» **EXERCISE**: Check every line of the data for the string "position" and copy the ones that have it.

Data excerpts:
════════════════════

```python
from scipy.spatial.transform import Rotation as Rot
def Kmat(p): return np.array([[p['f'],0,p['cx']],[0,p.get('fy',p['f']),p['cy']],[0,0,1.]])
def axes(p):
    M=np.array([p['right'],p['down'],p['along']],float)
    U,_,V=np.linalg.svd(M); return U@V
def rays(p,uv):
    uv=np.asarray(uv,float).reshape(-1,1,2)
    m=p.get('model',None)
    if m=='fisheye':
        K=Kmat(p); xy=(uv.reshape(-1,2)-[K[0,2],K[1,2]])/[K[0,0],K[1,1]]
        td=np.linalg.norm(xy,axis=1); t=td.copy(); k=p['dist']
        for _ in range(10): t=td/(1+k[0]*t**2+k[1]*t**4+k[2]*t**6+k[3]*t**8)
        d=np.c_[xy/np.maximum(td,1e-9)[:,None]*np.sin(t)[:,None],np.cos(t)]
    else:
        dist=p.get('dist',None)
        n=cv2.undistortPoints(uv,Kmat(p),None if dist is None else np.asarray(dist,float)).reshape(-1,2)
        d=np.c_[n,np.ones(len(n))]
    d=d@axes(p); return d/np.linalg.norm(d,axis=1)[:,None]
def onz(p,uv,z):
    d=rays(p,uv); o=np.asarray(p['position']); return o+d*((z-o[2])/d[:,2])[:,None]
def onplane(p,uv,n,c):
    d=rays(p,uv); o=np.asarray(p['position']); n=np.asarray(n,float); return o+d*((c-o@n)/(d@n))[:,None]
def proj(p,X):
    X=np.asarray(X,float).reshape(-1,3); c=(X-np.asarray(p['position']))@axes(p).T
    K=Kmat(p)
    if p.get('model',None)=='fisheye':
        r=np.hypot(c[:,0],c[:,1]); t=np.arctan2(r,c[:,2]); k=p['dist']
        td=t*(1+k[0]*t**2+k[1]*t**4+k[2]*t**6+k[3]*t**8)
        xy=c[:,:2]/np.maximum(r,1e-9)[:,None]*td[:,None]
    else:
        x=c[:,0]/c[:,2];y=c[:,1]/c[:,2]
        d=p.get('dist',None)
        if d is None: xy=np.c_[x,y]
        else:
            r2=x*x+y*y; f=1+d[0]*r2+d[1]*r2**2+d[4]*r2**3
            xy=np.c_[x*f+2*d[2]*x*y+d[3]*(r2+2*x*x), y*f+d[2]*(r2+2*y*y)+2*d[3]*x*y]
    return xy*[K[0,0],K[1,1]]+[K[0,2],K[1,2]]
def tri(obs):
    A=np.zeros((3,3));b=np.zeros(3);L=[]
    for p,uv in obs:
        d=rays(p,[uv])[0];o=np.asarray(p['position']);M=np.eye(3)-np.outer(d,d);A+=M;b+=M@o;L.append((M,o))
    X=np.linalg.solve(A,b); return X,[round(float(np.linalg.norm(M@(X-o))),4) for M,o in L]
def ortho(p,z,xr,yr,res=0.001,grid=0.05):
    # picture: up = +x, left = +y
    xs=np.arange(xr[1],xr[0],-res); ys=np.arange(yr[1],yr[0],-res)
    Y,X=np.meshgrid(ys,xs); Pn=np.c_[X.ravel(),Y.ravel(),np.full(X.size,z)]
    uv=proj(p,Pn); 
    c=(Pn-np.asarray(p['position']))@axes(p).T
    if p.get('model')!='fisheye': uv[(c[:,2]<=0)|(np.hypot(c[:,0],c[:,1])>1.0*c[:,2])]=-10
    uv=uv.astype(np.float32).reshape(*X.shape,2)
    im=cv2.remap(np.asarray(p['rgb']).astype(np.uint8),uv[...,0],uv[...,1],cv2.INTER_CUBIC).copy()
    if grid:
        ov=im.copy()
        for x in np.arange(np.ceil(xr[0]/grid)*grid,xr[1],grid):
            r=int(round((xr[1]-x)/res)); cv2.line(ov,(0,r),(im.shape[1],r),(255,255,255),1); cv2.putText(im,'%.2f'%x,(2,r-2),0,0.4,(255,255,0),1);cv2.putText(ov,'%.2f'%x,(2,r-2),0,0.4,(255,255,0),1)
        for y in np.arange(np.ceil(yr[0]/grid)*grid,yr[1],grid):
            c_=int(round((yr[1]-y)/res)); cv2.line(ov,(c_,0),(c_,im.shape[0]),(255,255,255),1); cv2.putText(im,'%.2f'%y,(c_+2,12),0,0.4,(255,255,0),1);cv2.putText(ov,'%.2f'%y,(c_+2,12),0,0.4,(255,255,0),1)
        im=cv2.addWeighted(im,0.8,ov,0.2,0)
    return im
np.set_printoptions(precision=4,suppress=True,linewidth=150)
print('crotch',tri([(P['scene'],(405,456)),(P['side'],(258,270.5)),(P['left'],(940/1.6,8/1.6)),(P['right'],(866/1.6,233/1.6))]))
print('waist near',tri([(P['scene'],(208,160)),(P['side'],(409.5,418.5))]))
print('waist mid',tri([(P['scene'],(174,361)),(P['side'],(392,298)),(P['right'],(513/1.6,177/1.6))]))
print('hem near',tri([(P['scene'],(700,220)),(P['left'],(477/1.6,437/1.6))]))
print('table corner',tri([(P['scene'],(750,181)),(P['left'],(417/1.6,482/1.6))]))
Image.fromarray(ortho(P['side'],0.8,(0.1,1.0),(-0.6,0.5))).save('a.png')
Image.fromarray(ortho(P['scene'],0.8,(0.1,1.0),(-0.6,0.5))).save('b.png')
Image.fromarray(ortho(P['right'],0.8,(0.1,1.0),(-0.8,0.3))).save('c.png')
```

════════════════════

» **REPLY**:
    d=rays(p,uv); o=np.asarray(p['position']); return o+d*((z-o[2])/d[:,2])[:,None]
    d=rays(p,uv); o=np.asarray(p['position']); n=np.asarray(n,float); return o+d*((c-o@n)/(d@n))[:,None]
    X=np.asarray(X,float).reshape(-1,3); c=(X-np.asarray(p['position']))@axes(p).T
        d=rays(p,[uv])[0];o=np.asarray(p['position']);M=np.eye(3)-np.outer(d,d);A+=M;b+=M@o;L.append((M,o))
    c=(Pn-np.asarray(p['position']))@axes(p).T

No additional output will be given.